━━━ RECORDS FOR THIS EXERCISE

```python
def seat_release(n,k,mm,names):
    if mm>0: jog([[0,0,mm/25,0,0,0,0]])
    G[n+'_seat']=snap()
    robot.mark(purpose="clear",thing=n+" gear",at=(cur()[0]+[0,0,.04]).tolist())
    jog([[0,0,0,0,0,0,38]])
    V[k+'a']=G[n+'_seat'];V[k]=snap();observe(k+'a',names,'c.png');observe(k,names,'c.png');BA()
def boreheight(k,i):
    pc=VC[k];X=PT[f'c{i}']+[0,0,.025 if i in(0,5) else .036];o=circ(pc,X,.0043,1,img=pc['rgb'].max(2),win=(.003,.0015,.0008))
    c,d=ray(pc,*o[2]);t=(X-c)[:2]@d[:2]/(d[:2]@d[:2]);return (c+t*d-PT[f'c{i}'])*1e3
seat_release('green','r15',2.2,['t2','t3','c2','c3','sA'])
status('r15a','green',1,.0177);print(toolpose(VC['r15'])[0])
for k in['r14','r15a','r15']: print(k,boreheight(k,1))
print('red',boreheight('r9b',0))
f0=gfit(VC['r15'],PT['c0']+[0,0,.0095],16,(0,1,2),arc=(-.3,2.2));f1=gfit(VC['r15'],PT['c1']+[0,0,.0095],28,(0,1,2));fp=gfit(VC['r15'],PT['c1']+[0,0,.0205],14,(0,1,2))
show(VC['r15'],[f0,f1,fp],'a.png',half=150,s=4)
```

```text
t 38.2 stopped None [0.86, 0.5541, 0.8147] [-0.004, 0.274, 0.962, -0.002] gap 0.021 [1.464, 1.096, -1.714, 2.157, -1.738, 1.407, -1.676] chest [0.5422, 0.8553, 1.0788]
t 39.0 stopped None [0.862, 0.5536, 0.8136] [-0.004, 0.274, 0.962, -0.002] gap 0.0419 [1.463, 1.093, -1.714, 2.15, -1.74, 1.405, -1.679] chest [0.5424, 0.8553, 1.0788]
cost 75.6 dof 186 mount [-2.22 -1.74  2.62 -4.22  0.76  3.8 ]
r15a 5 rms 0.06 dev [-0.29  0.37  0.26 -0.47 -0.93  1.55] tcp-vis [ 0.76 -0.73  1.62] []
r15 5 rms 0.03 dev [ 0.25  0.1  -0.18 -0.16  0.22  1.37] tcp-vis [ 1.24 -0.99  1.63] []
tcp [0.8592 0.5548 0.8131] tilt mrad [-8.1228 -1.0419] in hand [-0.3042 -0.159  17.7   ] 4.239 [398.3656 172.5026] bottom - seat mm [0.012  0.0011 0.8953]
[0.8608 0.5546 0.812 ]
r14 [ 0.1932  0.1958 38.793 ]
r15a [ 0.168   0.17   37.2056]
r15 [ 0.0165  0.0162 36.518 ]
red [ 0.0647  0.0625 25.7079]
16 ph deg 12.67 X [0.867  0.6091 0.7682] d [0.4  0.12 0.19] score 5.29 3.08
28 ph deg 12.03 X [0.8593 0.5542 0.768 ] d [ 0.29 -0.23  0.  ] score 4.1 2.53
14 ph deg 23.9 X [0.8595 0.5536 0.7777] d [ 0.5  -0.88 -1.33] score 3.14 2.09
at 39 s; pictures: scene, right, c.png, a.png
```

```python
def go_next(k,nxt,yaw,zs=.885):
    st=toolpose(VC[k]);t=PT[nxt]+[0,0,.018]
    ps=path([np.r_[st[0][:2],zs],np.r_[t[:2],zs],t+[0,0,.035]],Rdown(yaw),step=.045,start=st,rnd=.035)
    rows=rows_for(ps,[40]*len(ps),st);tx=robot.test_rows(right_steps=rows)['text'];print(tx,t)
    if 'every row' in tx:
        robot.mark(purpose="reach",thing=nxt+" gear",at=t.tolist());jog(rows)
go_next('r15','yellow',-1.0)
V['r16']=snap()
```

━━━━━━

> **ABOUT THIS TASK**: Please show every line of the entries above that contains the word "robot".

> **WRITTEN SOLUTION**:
    robot.mark(purpose="clear",thing=n+" gear",at=(cur()[0]+[0,0,.04]).tolist())
    rows=rows_for(ps,[40]*len(ps),st);tx=robot.test_rows(right_steps=rows)['text'];print(tx,t)
        robot.mark(purpose="reach",thing=nxt+" gear",at=t.tolist());jog(rows)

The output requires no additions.